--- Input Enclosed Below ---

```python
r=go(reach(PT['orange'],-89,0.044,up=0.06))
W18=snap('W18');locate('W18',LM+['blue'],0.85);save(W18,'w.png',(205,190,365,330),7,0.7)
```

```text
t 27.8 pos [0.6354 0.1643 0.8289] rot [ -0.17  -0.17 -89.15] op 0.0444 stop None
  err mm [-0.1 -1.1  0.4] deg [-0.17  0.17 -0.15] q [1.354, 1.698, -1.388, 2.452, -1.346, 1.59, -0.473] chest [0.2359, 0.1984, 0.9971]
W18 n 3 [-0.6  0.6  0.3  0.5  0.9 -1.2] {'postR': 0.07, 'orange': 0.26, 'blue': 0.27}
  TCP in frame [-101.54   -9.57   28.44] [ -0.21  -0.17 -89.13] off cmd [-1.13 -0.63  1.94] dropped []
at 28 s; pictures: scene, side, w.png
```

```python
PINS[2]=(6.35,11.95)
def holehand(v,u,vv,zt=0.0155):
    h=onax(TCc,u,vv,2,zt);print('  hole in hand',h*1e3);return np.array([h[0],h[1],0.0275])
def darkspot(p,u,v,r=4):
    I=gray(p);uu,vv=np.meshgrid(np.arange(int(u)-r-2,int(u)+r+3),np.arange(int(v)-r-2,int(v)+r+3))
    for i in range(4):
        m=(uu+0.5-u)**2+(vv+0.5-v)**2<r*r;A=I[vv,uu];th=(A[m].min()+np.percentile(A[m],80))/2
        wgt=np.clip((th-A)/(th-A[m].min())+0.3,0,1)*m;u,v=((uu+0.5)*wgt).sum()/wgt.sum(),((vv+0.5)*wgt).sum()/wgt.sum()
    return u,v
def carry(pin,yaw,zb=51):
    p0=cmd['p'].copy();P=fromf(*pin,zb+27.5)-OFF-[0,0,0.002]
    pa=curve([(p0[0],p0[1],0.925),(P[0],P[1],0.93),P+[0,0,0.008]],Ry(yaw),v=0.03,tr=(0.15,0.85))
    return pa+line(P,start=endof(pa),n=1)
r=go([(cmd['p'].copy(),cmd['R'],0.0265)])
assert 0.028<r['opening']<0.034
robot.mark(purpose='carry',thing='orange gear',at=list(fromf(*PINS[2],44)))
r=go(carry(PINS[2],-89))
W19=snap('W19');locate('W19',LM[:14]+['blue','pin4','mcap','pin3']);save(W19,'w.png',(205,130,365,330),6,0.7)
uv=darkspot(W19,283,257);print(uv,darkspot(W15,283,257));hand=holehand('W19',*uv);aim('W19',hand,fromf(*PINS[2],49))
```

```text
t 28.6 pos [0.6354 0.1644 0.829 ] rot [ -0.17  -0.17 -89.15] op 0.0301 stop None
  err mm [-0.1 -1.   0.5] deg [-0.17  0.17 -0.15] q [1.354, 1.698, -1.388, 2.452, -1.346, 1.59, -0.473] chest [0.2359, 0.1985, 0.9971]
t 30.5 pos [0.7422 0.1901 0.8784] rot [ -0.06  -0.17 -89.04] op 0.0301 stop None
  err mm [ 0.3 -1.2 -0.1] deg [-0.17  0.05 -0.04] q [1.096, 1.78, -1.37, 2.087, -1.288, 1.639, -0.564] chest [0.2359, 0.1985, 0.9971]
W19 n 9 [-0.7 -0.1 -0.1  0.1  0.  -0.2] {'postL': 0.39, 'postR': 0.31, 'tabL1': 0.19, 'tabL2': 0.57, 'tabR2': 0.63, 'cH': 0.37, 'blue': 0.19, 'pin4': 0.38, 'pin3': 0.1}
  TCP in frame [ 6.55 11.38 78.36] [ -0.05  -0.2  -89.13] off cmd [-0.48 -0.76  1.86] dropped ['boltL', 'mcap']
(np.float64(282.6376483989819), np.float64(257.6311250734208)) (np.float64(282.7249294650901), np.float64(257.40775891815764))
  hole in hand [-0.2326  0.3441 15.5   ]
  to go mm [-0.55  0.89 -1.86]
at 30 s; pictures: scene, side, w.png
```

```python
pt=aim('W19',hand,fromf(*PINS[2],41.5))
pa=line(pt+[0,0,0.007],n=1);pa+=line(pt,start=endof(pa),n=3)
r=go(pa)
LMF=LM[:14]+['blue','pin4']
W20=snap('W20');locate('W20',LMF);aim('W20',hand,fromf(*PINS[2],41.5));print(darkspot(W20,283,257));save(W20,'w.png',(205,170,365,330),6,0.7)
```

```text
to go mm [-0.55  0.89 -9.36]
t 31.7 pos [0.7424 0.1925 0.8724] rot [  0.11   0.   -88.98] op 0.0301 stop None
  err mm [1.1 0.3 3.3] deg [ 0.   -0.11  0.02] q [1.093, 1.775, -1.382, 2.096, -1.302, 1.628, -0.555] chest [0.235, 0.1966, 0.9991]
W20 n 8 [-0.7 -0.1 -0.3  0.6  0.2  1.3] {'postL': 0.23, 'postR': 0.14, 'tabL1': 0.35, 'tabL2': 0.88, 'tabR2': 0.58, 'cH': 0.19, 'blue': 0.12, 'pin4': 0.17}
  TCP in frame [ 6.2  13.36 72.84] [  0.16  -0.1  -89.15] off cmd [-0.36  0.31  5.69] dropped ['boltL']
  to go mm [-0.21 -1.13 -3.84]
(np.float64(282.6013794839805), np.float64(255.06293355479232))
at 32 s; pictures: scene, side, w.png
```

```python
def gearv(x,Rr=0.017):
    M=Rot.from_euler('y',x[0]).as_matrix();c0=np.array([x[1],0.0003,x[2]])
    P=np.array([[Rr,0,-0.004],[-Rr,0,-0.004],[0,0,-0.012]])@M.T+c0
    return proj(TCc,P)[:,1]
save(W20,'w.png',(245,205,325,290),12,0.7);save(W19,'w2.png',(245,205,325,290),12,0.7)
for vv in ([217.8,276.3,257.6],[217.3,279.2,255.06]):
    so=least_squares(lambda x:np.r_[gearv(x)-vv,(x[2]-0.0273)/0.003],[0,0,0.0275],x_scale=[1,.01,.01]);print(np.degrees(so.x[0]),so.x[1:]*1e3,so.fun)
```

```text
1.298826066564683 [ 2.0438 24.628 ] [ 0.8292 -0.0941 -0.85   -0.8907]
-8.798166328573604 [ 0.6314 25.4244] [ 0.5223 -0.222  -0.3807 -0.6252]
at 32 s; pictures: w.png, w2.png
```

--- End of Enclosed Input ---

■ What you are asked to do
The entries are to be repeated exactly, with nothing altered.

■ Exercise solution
```python
r=go(reach(PT['orange'],-89,0.044,up=0.06))
W18=snap('W18');locate('W18',LM+['blue'],0.85);save(W18,'w.png',(205,190,365,330),7,0.7)
```

```text
t 27.8 pos [0.6354 0.1643 0.8289] rot [ -0.17  -0.17 -89.15] op 0.0444 stop None
  err mm [-0.1 -1.1  0.4] deg [-0.17  0.17 -0.15] q [1.354, 1.698, -1.388, 2.452, -1.346, 1.59, -0.473] chest [0.2359, 0.1984, 0.9971]
W18 n 3 [-0.6  0.6  0.3  0.5  0.9 -1.2] {'postR': 0.07, 'orange': 0.26, 'blue': 0.27}
  TCP in frame [-101.54   -9.57   28.44] [ -0.21  -0.17 -89.13] off cmd [-1.13 -0.63  1.94] dropped []
at 28 s; pictures: scene, side, w.png
```

```python
PINS[2]=(6.35,11.95)
def holehand(v,u,vv,zt=0.0155):
    h=onax(TCc,u,vv,2,zt);print('  hole in hand',h*1e3);return np.array([h[0],h[1],0.0275])
def darkspot(p,u,v,r=4):
    I=gray(p);uu,vv=np.meshgrid(np.arange(int(u)-r-2,int(u)+r+3),np.arange(int(v)-r-2,int(v)+r+3))
    for i in range(4):
        m=(uu+0.5-u)**2+(vv+0.5-v)**2<r*r;A=I[vv,uu];th=(A[m].min()+np.percentile(A[m],80))/2
        wgt=np.clip((th-A)/(th-A[m].min())+0.3,0,1)*m;u,v=((uu+0.5)*wgt).sum()/wgt.sum(),((vv+0.5)*wgt).sum()/wgt.sum()
    return u,v
def carry(pin,yaw,zb=51):
    p0=cmd['p'].copy();P=fromf(*pin,zb+27.5)-OFF-[0,0,0.002]
    pa=curve([(p0[0],p0[1],0.925),(P[0],P[1],0.93),P+[0,0,0.008]],Ry(yaw),v=0.03,tr=(0.15,0.85))
    return pa+line(P,start=endof(pa),n=1)
r=go([(cmd['p'].copy(),cmd['R'],0.0265)])
assert 0.028<r['opening']<0.034
robot.mark(purpose='carry',thing='orange gear',at=list(fromf(*PINS[2],44)))
r=go(carry(PINS[2],-89))
W19=snap('W19');locate('W19',LM[:14]+['blue','pin4','mcap','pin3']);save(W19,'w.png',(205,130,365,330),6,0.7)
uv=darkspot(W19,283,257);print(uv,darkspot(W15,283,257));hand=holehand('W19',*uv);aim('W19',hand,fromf(*PINS[2],49))
```

```text
t 28.6 pos [0.6354 0.1644 0.829 ] rot [ -0.17  -0.17 -89.15] op 0.0301 stop None
  err mm [-0.1 -1.   0.5] deg [-0.17  0.17 -0.15] q [1.354, 1.698, -1.388, 2.452, -1.346, 1.59, -0.473] chest [0.2359, 0.1985, 0.9971]
t 30.5 pos [0.7422 0.1901 0.8784] rot [ -0.06  -0.17 -89.04] op 0.0301 stop None
  err mm [ 0.3 -1.2 -0.1] deg [-0.17  0.05 -0.04] q [1.096, 1.78, -1.37, 2.087, -1.288, 1.639, -0.564] chest [0.2359, 0.1985, 0.9971]
W19 n 9 [-0.7 -0.1 -0.1  0.1  0.  -0.2] {'postL': 0.39, 'postR': 0.31, 'tabL1': 0.19, 'tabL2': 0.57, 'tabR2': 0.63, 'cH': 0.37, 'blue': 0.19, 'pin4': 0.38, 'pin3': 0.1}
  TCP in frame [ 6.55 11.38 78.36] [ -0.05  -0.2  -89.13] off cmd [-0.48 -0.76  1.86] dropped ['boltL', 'mcap']
(np.float64(282.6376483989819), np.float64(257.6311250734208)) (np.float64(282.7249294650901), np.float64(257.40775891815764))
  hole in hand [-0.2326  0.3441 15.5   ]
  to go mm [-0.55  0.89 -1.86]
at 30 s; pictures: scene, side, w.png
```

```python
pt=aim('W19',hand,fromf(*PINS[2],41.5))
pa=line(pt+[0,0,0.007],n=1);pa+=line(pt,start=endof(pa),n=3)
r=go(pa)
LMF=LM[:14]+['blue','pin4']
W20=snap('W20');locate('W20',LMF);aim('W20',hand,fromf(*PINS[2],41.5));print(darkspot(W20,283,257));save(W20,'w.png',(205,170,365,330),6,0.7)
```

```text
to go mm [-0.55  0.89 -9.36]
t 31.7 pos [0.7424 0.1925 0.8724] rot [  0.11   0.   -88.98] op 0.0301 stop None
  err mm [1.1 0.3 3.3] deg [ 0.   -0.11  0.02] q [1.093, 1.775, -1.382, 2.096, -1.302, 1.628, -0.555] chest [0.235, 0.1966, 0.9991]
W20 n 8 [-0.7 -0.1 -0.3  0.6  0.2  1.3] {'postL': 0.23, 'postR': 0.14, 'tabL1': 0.35, 'tabL2': 0.88, 'tabR2': 0.58, 'cH': 0.19, 'blue': 0.12, 'pin4': 0.17}
  TCP in frame [ 6.2  13.36 72.84] [  0.16  -0.1  -89.15] off cmd [-0.36  0.31  5.69] dropped ['boltL']
  to go mm [-0.21 -1.13 -3.84]
(np.float64(282.6013794839805), np.float64(255.06293355479232))
at 32 s; pictures: scene, side, w.png
```

```python
def gearv(x,Rr=0.017):
    M=Rot.from_euler('y',x[0]).as_matrix();c0=np.array([x[1],0.0003,x[2]])
    P=np.array([[Rr,0,-0.004],[-Rr,0,-0.004],[0,0,-0.012]])@M.T+c0
    return proj(TCc,P)[:,1]
save(W20,'w.png',(245,205,325,290),12,0.7);save(W19,'w2.png',(245,205,325,290),12,0.7)
for vv in ([217.8,276.3,257.6],[217.3,279.2,255.06]):
    so=least_squares(lambda x:np.r_[gearv(x)-vv,(x[2]-0.0273)/0.003],[0,0,0.0275],x_scale=[1,.01,.01]);print(np.degrees(so.x[0]),so.x[1:]*1e3,so.fun)
```

```text
1.298826066564683 [ 2.0438 24.628 ] [ 0.8292 -0.0941 -0.85   -0.8907]
-8.798166328573604 [ 0.6314 25.4244] [ 0.5223 -0.222  -0.3807 -0.6252]
at 32 s; pictures: w.png, w2.png
```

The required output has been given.